Yes, presuming there are pre-written widgets to drop!  :-)


>> 2) With .NET the good styling is readily seen immediately.  Not with
>> Qt
>
> Right. Qt widgets are supposed to look NATIVE out-of-the-box. And last 
> time I checked Windows XP/Vista did not resemble those widgets you have 
> shown.

They do not.  But the Office UI is very popular for Windows, and with the 
.NET libraries, I just set the Theme Property to e.g. Office 2007 Blue, and 
that's it.


>If you need this kind of "look and feel", then use
>
> - Stylesheets
>
> - Or even more down to the core: Qt styles (agreed, that is some more 
> work, but you get FULL control about how widgets behave/look)
>
>> whose out of the box UI makes Management not believe in it.
>
> Ah, yes, the "Management" again. Tell me again, these are the people who 
> got trained "in Excel", right? I agree, this can be a nasty bunch of 
> people to convince.
>

LOL,  actually they are not really to blame.  The user, for whatever reason, 
values this kind of look.  Management's job is to provide the users what 
they want.



>> 3)  It's easier to hire a .NET developer than a Qt developer (in
>> USA), so
>> codebase maintainability is better with .NET.
>
> This might be true. Qt is propably (still) more popular in Europe (India? 
> Asia? Africa?). Seems like you are a bit behind here ;)
>

Well, in USA, sexy look and feel is perhaps more valued.  For example, while 
I appreciate the understated look of the Qt website, it is rather plain 
looking compared to the Microsoft one.  Certainly having Microsoft be an 
American company promotes American values.  I think Qt Declarative will 
enable sexy UI, but similar to WPF and Silverlight, and still not making it 
easy to do Office style UI's.  IMO, this is a big part of why Qt is not more 
successful in America.


>> 4) The target audience do not much care about nice things such as good
>> performance, keyboard navigation and accelerators and all the nice
>> things Qt
>> makes it easy to get right.
>
> That's the programmers fault. It is YOUR responsibility to convince the 
> customers/management of these necessities! The customers are not educated 
> computer scientists.
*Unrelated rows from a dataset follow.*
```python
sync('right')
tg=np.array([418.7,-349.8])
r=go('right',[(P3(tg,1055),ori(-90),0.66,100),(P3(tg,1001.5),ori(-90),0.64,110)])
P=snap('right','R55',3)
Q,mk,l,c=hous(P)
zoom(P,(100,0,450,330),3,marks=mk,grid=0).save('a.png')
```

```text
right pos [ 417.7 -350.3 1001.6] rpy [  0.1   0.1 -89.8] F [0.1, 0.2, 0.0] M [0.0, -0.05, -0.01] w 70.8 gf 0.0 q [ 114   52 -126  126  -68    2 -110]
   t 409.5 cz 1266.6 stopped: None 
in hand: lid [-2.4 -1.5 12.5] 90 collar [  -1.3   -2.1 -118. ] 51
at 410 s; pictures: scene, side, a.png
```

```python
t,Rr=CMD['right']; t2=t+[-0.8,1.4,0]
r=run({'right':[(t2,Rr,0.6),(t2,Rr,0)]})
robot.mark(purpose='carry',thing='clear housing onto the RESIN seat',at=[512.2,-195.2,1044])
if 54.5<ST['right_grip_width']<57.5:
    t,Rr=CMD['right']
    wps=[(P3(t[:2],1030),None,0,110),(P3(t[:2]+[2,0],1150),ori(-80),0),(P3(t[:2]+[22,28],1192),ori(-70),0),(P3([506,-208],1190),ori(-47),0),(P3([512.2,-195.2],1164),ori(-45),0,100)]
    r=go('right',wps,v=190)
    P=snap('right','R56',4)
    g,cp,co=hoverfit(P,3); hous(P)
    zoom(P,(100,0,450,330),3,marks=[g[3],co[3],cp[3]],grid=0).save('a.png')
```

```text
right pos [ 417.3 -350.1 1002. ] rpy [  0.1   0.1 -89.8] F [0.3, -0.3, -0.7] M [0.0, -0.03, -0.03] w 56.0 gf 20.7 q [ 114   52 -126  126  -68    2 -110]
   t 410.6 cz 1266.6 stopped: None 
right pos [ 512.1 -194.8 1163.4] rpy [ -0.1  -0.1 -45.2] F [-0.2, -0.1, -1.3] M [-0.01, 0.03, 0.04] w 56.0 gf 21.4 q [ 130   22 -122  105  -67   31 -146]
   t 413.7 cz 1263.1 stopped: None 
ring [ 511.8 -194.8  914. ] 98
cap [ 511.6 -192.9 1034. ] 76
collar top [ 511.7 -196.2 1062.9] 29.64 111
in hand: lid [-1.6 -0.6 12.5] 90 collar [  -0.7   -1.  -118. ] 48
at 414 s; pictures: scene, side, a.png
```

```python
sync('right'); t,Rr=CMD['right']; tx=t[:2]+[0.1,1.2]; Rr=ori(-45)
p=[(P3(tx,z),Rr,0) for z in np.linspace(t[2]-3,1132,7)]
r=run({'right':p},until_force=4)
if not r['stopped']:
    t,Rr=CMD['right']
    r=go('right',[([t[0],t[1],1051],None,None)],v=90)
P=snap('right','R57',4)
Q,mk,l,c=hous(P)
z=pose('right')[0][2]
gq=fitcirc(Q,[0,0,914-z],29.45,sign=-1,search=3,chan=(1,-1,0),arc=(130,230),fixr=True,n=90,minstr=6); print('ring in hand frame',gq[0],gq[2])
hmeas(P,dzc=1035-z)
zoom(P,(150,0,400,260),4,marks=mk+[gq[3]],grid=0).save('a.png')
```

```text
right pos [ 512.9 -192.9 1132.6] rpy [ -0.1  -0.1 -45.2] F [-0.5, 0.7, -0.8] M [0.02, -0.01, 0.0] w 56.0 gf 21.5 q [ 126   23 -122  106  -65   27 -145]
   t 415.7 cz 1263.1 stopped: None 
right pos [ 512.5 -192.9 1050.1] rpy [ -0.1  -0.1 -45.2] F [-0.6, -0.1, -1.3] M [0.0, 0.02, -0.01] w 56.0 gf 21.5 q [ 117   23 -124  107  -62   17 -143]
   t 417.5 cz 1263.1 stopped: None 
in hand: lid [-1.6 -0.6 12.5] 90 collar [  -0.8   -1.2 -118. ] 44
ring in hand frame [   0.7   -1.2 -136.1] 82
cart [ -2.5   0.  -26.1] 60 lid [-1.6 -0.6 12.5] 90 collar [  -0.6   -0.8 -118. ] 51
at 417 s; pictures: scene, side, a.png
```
They don't even grasp the meaning of "performance", 
> how to measure it (but off course they will DEMAND it later on!). 
> "Accelerator? Isn't that the rioght pedal in my car?" Not to mention "code 
> maintainability" or all these "invisible magic stuff that programmers deal 
> with the whole day". "It just has to Look Good(tm) and there has
> to be a big sticker on the box, "Web-As-A-Service-In-The-Cloud-Ready", 
> right? WRONG!
>
>
> Sorry, I know we are all in the same boat here. I used to face the same 
> questions about all these points. Luckily in my current position customers 
> do not care about "fancy UI". They care about correct results and 
> usability.
>

99.99% of the people use the mouse to click, and use keyboard as a last 
resort.  Programmers, no, but they are not the ones buying our apps.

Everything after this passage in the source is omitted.